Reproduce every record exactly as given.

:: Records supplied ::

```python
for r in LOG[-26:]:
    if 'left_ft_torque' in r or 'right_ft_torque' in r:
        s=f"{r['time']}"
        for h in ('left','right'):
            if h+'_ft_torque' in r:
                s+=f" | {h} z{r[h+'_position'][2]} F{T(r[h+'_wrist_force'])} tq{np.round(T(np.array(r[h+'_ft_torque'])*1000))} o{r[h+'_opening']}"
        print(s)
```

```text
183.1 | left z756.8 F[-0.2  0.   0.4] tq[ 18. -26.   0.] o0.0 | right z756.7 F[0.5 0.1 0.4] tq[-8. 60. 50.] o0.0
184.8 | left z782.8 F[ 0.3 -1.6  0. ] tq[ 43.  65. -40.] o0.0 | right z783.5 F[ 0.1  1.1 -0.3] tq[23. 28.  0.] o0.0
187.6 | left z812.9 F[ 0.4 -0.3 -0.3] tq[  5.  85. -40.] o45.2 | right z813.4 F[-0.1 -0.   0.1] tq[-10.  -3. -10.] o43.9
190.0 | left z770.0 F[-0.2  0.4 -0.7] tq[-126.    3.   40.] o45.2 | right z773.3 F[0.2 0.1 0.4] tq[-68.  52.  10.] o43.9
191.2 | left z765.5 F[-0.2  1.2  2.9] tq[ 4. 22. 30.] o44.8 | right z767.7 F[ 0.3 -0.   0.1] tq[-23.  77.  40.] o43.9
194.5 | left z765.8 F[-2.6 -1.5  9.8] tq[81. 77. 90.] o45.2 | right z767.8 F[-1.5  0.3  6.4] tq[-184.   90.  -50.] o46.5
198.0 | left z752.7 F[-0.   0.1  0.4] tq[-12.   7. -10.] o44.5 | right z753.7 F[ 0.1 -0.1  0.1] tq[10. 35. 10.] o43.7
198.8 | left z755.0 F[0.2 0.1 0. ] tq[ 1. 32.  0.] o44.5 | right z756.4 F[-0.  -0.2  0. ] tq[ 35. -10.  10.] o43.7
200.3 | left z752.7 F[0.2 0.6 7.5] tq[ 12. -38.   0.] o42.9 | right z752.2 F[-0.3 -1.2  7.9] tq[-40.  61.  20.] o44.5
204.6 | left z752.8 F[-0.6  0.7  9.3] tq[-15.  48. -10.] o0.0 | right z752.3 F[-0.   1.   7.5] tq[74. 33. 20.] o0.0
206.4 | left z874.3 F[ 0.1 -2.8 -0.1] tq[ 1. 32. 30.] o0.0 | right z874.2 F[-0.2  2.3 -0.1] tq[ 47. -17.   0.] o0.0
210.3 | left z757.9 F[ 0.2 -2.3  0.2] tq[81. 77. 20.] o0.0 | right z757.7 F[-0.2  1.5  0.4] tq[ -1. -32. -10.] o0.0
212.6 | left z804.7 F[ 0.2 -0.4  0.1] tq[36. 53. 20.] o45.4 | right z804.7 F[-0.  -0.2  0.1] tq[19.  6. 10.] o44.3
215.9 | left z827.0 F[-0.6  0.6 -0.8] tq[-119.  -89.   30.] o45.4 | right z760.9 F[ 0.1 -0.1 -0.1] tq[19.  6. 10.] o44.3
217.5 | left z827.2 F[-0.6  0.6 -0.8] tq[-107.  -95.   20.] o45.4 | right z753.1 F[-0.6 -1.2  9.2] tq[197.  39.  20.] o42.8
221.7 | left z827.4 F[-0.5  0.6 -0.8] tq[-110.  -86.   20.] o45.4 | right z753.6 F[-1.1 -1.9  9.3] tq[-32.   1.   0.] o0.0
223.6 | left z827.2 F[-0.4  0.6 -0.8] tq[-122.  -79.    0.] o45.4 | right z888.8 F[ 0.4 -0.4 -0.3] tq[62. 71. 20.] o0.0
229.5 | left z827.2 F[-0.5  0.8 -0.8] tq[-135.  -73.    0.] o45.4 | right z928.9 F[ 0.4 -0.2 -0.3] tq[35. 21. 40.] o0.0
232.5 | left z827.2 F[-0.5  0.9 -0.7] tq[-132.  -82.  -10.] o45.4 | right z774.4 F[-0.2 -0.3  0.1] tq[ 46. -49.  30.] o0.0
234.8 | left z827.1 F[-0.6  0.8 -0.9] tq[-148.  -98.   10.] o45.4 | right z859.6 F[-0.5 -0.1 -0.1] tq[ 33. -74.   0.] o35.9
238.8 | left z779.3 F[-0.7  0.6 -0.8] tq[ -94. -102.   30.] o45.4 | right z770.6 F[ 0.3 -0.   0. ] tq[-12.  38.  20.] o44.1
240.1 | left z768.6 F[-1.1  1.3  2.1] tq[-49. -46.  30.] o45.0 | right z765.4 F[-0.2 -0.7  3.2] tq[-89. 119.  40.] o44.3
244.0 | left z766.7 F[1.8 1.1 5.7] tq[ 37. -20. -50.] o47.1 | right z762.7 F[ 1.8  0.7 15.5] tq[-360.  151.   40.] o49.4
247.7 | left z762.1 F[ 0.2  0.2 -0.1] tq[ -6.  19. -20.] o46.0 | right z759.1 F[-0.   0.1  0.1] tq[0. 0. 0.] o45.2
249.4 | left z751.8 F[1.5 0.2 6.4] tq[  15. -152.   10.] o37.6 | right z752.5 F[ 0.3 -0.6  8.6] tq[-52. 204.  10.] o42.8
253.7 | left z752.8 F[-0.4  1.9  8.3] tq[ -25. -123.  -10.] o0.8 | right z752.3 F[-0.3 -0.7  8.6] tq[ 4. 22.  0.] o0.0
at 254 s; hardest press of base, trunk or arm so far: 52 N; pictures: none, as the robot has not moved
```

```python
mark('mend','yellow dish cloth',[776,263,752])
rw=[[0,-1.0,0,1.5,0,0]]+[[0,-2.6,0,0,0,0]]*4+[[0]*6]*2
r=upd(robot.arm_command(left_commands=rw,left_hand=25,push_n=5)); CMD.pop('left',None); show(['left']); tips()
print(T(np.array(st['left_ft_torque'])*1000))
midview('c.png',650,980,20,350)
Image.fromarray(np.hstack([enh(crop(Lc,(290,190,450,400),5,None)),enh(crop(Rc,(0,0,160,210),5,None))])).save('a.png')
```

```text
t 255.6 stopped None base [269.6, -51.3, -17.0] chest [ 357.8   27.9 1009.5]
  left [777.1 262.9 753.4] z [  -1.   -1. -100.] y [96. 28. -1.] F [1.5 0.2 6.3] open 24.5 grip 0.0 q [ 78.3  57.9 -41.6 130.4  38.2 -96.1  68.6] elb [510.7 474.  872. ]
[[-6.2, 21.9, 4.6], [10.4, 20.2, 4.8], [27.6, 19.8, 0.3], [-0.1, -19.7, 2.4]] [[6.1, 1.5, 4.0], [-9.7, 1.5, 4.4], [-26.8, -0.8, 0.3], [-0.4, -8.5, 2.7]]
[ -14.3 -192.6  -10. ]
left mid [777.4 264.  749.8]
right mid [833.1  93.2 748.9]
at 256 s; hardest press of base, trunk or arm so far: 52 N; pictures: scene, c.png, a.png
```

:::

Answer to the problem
```python
for r in LOG[-26:]:
    if 'left_ft_torque' in r or 'right_ft_torque' in r:
        s=f"{r['time']}"
        for h in ('left','right'):
            if h+'_ft_torque' in r:
                s+=f" | {h} z{r[h+'_position'][2]} F{T(r[h+'_wrist_force'])} tq{np.round(T(np.array(r[h+'_ft_torque'])*1000))} o{r[h+'_opening']}"
        print(s)
```

```text
183.1 | left z756.8 F[-0.2  0.   0.4] tq[ 18. -26.   0.] o0.0 | right z756.7 F[0.5 0.1 0.4] tq[-8. 60. 50.] o0.0
184.8 | left z782.8 F[ 0.3 -1.6  0. ] tq[ 43.  65. -40.] o0.0 | right z783.5 F[ 0.1  1.1 -0.3] tq[23. 28.  0.] o0.0
187.6 | left z812.9 F[ 0.4 -0.3 -0.3] tq[  5.  85. -40.] o45.2 | right z813.4 F[-0.1 -0.   0.1] tq[-10.  -3. -10.] o43.9
190.0 | left z770.0 F[-0.2  0.4 -0.7] tq[-126.    3.   40.] o45.2 | right z773.3 F[0.2 0.1 0.4] tq[-68.  52.  10.] o43.9
191.2 | left z765.5 F[-0.2  1.2  2.9] tq[ 4. 22. 30.] o44.8 | right z767.7 F[ 0.3 -0.   0.1] tq[-23.  77.  40.] o43.9
194.5 | left z765.8 F[-2.6 -1.5  9.8] tq[81. 77. 90.] o45.2 | right z767.8 F[-1.5  0.3  6.4] tq[-184.   90.  -50.] o46.5
198.0 | left z752.7 F[-0.   0.1  0.4] tq[-12.   7. -10.] o44.5 | right z753.7 F[ 0.1 -0.1  0.1] tq[10. 35. 10.] o43.7
198.8 | left z755.0 F[0.2 0.1 0. ] tq[ 1. 32.  0.] o44.5 | right z756.4 F[-0.  -0.2  0. ] tq[ 35. -10.  10.] o43.7
200.3 | left z752.7 F[0.2 0.6 7.5] tq[ 12. -38.   0.] o42.9 | right z752.2 F[-0.3 -1.2  7.9] tq[-40.  61.  20.] o44.5
204.6 | left z752.8 F[-0.6  0.7  9.3] tq[-15.  48. -10.] o0.0 | right z752.3 F[-0.   1.   7.5] tq[74. 33. 20.] o0.0
206.4 | left z874.3 F[ 0.1 -2.8 -0.1] tq[ 1. 32. 30.] o0.0 | right z874.2 F[-0.2  2.3 -0.1] tq[ 47. -17.   0.] o0.0
210.3 | left z757.9 F[ 0.2 -2.3  0.2] tq[81. 77. 20.] o0.0 | right z757.7 F[-0.2  1.5  0.4] tq[ -1. -32. -10.] o0.0
212.6 | left z804.7 F[ 0.2 -0.4  0.1] tq[36. 53. 20.] o45.4 | right z804.7 F[-0.  -0.2  0.1] tq[19.  6. 10.] o44.3
215.9 | left z827.0 F[-0.6  0.6 -0.8] tq[-119.  -89.   30.] o45.4 | right z760.9 F[ 0.1 -0.1 -0.1] tq[19.  6. 10.] o44.3
217.5 | left z827.2 F[-0.6  0.6 -0.8] tq[-107.  -95.   20.] o45.4 | right z753.1 F[-0.6 -1.2  9.2] tq[197.  39.  20.] o42.8
221.7 | left z827.4 F[-0.5  0.6 -0.8] tq[-110.  -86.   20.] o45.4 | right z753.6 F[-1.1 -1.9  9.3] tq[-32.   1.   0.] o0.0
223.6 | left z827.2 F[-0.4  0.6 -0.8] tq[-122.  -79.    0.] o45.4 | right z888.8 F[ 0.4 -0.4 -0.3] tq[62. 71. 20.] o0.0
229.5 | left z827.2 F[-0.5  0.8 -0.8] tq[-135.  -73.    0.] o45.4 | right z928.9 F[ 0.4 -0.2 -0.3] tq[35. 21. 40.] o0.0
232.5 | left z827.2 F[-0.5  0.9 -0.7] tq[-132.  -82.  -10.] o45.4 | right z774.4 F[-0.2 -0.3  0.1] tq[ 46. -49.  30.] o0.0
234.8 | left z827.1 F[-0.6  0.8 -0.9] tq[-148.  -98.   10.] o45.4 | right z859.6 F[-0.5 -0.1 -0.1] tq[ 33. -74.   0.] o35.9
238.8 | left z779.3 F[-0.7  0.6 -0.8] tq[ -94. -102.   30.] o45.4 | right z770.6 F[ 0.3 -0.   0. ] tq[-12.  38.  20.] o44.1
240.1 | left z768.6 F[-1.1  1.3  2.1] tq[-49. -46.  30.] o45.0 | right z765.4 F[-0.2 -0.7  3.2] tq[-89. 119.  40.] o44.3
244.0 | left z766.7 F[1.8 1.1 5.7] tq[ 37. -20. -50.] o47.1 | right z762.7 F[ 1.8  0.7 15.5] tq[-360.  151.   40.] o49.4
247.7 | left z762.1 F[ 0.2  0.2 -0.1] tq[ -6.  19. -20.] o46.0 | right z759.1 F[-0.   0.1  0.1] tq[0. 0. 0.] o45.2
249.4 | left z751.8 F[1.5 0.2 6.4] tq[  15. -152.   10.] o37.6 | right z752.5 F[ 0.3 -0.6  8.6] tq[-52. 204.  10.] o42.8
253.7 | left z752.8 F[-0.4  1.9  8.3] tq[ -25. -123.  -10.] o0.8 | right z752.3 F[-0.3 -0.7  8.6] tq[ 4. 22.  0.] o0.0
at 254 s; hardest press of base, trunk or arm so far: 52 N; pictures: none, as the robot has not moved
```

```python
mark('mend','yellow dish cloth',[776,263,752])
rw=[[0,-1.0,0,1.5,0,0]]+[[0,-2.6,0,0,0,0]]*4+[[0]*6]*2
r=upd(robot.arm_command(left_commands=rw,left_hand=25,push_n=5)); CMD.pop('left',None); show(['left']); tips()
print(T(np.array(st['left_ft_torque'])*1000))
midview('c.png',650,980,20,350)
Image.fromarray(np.hstack([enh(crop(Lc,(290,190,450,400),5,None)),enh(crop(Rc,(0,0,160,210),5,None))])).save('a.png')
```

```text
t 255.6 stopped None base [269.6, -51.3, -17.0] chest [ 357.8   27.9 1009.5]
  left [777.1 262.9 753.4] z [  -1.   -1. -100.] y [96. 28. -1.] F [1.5 0.2 6.3] open 24.5 grip 0.0 q [ 78.3  57.9 -41.6 130.4  38.2 -96.1  68.6] elb [510.7 474.  872. ]
[[-6.2, 21.9, 4.6], [10.4, 20.2, 4.8], [27.6, 19.8, 0.3], [-0.1, -19.7, 2.4]] [[6.1, 1.5, 4.0], [-9.7, 1.5, 4.4], [-26.8, -0.8, 0.3], [-0.4, -8.5, 2.7]]
[ -14.3 -192.6  -10. ]
left mid [777.4 264.  749.8]
right mid [833.1  93.2 748.9]
at 256 s; hardest press of base, trunk or arm so far: 52 N; pictures: scene, c.png, a.png
```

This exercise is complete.